DIAGNOSIS: A small species for the genus; SVL in females 16.7–18.3 mm ( Moravec and Köhler, 2007). We had no access to male specimens. Body slender, snout rounded in dorsal and lateral views. FI much reduced without subarticular tubercle, tip slightly pointed; FII and FIII well developed with hardly visible subarticular tubercles, one on FII and two on FIII; FIV reduced, without subarticular tubercles; fingers only slightly fringed according to Moravec and Köhler (2007), not fringed in the sole specimen examined (AMNH 103550); palmar tubercles not present; relative finger lengths I,IV,II,III. Five distinctive toes present; TI reduced, tip does not reach tubercle of TII by a wide margin; toes only slightly fringed, not webbed; tips of TI pointed, TII–IV rounded with terminal discs present. Relative toe lengths I,II,V,III,IV. Dermal spines present on dorsum, posterior surface of thighs, toes, and tarsus; absent on fingers. No femoral stripe present. Venter (belly and undersurfaces of thighs) beige with small light spots. Few large unpigmented eggs ( Moravec and Köhler, 2007).

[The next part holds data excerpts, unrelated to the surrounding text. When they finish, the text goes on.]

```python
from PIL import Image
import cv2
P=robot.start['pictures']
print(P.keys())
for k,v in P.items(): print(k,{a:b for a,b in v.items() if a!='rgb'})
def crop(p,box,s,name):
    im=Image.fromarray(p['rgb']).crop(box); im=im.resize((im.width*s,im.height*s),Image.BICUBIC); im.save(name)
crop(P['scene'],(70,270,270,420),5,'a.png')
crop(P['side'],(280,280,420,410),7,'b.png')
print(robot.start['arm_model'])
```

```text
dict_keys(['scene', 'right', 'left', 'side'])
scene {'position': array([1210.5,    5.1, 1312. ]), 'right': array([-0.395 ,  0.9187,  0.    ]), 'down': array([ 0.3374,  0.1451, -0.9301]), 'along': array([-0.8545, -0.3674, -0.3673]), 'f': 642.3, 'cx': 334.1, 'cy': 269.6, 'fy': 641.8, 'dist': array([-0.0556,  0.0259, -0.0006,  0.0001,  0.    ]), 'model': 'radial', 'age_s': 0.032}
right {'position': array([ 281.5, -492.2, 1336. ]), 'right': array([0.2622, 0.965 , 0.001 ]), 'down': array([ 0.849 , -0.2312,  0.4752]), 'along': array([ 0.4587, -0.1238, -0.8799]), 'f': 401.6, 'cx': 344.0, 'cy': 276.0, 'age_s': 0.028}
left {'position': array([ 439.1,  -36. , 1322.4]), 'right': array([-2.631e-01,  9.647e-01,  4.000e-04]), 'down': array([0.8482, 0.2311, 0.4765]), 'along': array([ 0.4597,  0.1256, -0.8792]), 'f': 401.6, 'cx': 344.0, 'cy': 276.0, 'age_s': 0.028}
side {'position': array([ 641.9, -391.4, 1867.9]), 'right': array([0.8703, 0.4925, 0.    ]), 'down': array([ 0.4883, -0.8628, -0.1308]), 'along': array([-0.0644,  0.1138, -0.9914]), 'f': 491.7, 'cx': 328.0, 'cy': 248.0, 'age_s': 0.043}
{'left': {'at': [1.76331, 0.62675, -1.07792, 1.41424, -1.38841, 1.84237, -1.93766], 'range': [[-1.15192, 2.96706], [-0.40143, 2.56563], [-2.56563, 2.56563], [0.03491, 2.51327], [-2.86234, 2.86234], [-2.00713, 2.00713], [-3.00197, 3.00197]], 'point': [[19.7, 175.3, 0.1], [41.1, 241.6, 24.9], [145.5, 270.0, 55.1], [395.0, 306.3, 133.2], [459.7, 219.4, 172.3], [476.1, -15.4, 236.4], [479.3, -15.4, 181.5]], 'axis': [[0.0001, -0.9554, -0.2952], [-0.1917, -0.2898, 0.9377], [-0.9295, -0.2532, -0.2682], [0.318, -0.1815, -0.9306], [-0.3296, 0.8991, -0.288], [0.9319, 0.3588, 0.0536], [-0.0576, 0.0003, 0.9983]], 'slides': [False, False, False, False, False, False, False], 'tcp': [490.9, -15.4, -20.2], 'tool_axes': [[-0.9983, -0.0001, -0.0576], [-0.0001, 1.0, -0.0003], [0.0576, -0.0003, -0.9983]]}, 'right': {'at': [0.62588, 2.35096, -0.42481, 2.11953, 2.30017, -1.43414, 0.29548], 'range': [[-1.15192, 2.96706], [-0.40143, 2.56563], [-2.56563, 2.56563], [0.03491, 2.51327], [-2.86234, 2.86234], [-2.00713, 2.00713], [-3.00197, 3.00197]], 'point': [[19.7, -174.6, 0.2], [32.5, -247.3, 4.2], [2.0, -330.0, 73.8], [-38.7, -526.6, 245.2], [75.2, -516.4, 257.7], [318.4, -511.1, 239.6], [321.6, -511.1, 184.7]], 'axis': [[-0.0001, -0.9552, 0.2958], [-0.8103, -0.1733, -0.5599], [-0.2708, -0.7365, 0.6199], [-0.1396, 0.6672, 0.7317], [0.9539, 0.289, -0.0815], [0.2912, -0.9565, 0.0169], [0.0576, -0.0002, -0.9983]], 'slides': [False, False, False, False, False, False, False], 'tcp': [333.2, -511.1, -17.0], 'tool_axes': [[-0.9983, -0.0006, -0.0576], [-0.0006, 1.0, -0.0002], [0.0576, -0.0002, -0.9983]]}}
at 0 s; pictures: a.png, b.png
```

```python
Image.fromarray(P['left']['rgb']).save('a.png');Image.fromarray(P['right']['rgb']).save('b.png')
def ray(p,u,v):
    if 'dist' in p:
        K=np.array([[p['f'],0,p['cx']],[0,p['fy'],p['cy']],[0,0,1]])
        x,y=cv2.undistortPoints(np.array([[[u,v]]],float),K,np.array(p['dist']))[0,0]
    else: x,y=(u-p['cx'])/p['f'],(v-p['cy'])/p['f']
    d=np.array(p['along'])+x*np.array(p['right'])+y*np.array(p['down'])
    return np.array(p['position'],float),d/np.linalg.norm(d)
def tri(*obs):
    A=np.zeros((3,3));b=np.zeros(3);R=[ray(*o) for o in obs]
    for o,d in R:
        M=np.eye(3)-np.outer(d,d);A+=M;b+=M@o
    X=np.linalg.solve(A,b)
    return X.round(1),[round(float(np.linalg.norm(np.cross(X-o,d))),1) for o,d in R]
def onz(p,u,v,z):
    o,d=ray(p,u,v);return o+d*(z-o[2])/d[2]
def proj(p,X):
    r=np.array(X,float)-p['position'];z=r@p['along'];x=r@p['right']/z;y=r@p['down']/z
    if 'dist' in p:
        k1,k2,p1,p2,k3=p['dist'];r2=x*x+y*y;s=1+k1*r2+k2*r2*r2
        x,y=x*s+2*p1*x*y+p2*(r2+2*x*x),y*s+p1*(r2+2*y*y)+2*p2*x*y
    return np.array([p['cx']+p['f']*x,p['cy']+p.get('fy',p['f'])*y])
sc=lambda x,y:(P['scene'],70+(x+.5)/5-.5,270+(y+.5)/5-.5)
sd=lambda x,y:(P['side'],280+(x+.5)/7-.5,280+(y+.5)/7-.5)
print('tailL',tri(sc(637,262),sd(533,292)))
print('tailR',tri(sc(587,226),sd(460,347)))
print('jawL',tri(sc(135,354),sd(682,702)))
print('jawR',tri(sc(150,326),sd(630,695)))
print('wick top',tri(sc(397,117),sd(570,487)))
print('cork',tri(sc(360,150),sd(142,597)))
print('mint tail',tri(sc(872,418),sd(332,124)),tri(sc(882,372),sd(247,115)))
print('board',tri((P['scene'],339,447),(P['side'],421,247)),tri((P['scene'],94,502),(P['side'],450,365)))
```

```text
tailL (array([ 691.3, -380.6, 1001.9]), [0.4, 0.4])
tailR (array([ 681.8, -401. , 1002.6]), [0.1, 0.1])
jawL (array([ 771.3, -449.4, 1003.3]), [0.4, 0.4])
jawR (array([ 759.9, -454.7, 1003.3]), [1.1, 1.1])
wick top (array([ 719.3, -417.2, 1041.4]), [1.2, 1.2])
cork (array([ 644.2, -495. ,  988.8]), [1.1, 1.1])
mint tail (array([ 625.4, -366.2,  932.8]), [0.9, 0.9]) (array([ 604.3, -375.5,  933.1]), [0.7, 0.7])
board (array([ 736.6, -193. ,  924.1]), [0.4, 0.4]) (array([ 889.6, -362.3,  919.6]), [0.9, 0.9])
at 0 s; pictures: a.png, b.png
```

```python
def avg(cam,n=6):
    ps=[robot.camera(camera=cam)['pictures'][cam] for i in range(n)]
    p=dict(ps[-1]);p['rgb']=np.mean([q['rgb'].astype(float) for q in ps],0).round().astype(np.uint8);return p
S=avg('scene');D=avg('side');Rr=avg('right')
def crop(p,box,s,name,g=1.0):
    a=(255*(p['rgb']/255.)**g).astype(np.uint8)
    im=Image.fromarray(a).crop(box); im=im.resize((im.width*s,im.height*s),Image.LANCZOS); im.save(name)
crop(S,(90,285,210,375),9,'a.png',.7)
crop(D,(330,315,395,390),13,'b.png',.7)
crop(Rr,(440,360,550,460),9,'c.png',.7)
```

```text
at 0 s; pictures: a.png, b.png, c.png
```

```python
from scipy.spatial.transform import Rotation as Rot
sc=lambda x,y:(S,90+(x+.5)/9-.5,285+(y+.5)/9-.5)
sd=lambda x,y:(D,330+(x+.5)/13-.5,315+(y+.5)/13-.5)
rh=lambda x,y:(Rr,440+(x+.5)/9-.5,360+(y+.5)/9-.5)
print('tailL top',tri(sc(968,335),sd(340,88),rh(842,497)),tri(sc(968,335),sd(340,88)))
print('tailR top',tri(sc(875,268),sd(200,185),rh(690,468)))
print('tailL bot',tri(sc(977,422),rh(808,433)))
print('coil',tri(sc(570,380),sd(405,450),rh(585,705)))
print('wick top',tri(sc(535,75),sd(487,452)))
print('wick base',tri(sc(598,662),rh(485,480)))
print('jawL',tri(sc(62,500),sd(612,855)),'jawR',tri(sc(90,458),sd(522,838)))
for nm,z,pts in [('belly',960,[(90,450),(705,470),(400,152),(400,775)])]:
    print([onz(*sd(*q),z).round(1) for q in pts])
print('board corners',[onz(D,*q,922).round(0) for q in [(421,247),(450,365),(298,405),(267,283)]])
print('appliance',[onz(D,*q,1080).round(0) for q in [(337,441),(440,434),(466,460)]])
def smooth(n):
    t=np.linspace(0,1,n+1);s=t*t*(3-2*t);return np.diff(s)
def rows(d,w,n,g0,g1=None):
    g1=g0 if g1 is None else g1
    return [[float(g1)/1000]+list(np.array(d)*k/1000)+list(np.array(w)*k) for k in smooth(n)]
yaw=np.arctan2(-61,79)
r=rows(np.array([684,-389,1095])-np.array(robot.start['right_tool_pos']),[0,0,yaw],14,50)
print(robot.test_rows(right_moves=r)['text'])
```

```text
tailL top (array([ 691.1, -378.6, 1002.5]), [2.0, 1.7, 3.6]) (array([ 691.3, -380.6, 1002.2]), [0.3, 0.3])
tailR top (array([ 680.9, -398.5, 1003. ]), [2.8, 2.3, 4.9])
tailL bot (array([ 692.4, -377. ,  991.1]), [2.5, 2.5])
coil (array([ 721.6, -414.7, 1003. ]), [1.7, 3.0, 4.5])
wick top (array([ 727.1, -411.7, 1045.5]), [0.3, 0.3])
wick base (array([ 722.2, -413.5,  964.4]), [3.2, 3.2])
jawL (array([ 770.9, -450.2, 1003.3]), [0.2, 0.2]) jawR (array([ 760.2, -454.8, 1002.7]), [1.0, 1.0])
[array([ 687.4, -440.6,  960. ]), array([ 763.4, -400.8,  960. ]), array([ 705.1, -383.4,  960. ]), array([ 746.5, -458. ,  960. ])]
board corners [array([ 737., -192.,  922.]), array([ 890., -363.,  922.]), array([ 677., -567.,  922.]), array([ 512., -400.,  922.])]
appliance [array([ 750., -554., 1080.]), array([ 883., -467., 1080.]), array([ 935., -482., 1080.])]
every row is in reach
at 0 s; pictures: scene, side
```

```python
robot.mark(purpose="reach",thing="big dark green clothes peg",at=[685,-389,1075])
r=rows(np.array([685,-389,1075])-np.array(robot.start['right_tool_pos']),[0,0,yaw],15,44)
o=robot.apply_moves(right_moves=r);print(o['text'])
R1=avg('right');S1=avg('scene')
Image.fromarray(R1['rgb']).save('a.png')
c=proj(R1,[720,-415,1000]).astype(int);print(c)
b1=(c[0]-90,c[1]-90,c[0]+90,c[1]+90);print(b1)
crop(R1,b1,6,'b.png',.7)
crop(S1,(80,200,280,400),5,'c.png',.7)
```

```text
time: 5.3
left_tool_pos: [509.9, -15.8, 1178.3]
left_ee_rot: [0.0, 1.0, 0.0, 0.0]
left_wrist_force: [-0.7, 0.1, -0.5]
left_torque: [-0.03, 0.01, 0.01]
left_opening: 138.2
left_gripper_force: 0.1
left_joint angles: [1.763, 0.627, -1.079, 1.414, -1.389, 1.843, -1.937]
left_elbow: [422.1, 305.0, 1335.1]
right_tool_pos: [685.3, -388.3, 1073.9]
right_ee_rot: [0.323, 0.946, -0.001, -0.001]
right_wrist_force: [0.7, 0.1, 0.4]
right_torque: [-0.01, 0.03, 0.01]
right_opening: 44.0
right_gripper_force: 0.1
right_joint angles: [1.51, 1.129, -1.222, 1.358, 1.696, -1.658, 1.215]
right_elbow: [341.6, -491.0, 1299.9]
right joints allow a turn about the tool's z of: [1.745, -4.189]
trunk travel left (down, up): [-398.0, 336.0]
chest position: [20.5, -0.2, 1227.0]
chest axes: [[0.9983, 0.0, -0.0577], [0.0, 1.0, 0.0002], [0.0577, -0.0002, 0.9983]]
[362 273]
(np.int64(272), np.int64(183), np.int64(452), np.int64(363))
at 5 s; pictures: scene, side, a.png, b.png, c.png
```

CALL AND TADPOLES: Unknown.

REMARKS: Moravec and Köhler (2007), when describing the species, suggested that this species might be associated with the genus Syncope (all former members of Syncope are now included in our Chiasmocleis hudsoni clade). This was based mostly on the basis of the presence of few large eggs (a condition also present in Syncope: Krügel and Richter, 1995 ; Silva and Meinhardt, 1999) and the significant digit reduction.

In our analysis, the sole specimen of Chiasmocleis magnova (sequence from de Sá et al., 2012) is well supported as the sister to a clade containing C. antenori , C. carvalhoi , and C. tridactyla while they all form the sister clade to C hudsoni plus C. haddadi , sp. nov. Studies on the ecology of C. magnova can provide useful insights on the evolution of the group as a whole, as it seems C. magnova can be a transitional form between the more general Chiasmocleis body plan, and the miniaturized C. antenori , C. carvalhoi , and C. tridactyla .

DISTRIBUTION (fig. 27): Known from the vicinities of the type locality, in Iquitos, Departamento Loreto, Peru.